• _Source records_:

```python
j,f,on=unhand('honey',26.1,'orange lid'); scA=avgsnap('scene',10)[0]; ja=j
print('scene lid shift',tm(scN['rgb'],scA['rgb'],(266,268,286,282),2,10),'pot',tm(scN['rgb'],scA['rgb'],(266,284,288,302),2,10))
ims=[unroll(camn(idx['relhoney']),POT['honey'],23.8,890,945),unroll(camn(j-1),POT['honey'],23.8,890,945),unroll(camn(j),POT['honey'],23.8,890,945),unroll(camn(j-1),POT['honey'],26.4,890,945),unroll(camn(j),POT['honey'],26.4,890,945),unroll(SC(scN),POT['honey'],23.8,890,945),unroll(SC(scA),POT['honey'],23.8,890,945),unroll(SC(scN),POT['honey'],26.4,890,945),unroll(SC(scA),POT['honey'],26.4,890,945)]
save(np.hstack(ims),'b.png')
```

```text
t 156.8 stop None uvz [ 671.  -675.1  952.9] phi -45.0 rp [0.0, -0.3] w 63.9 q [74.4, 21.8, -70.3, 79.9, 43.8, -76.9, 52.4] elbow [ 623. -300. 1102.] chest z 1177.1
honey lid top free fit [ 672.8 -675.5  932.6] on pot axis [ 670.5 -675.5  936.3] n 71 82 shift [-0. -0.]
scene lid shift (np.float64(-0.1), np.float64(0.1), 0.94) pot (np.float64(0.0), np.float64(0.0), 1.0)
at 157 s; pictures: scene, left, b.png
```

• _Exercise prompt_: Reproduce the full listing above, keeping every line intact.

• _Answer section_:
```python
j,f,on=unhand('honey',26.1,'orange lid'); scA=avgsnap('scene',10)[0]; ja=j
print('scene lid shift',tm(scN['rgb'],scA['rgb'],(266,268,286,282),2,10),'pot',tm(scN['rgb'],scA['rgb'],(266,284,288,302),2,10))
ims=[unroll(camn(idx['relhoney']),POT['honey'],23.8,890,945),unroll(camn(j-1),POT['honey'],23.8,890,945),unroll(camn(j),POT['honey'],23.8,890,945),unroll(camn(j-1),POT['honey'],26.4,890,945),unroll(camn(j),POT['honey'],26.4,890,945),unroll(SC(scN),POT['honey'],23.8,890,945),unroll(SC(scA),POT['honey'],23.8,890,945),unroll(SC(scN),POT['honey'],26.4,890,945),unroll(SC(scA),POT['honey'],26.4,890,945)]
save(np.hstack(ims),'b.png')
```

```text
t 156.8 stop None uvz [ 671.  -675.1  952.9] phi -45.0 rp [0.0, -0.3] w 63.9 q [74.4, 21.8, -70.3, 79.9, 43.8, -76.9, 52.4] elbow [ 623. -300. 1102.] chest z 1177.1
honey lid top free fit [ 672.8 -675.5  932.6] on pot axis [ 670.5 -675.5  936.3] n 71 82 shift [-0. -0.]
scene lid shift (np.float64(-0.1), np.float64(0.1), 0.94) pot (np.float64(0.0), np.float64(0.0), 1.0)
at 157 s; pictures: scene, left, b.png
```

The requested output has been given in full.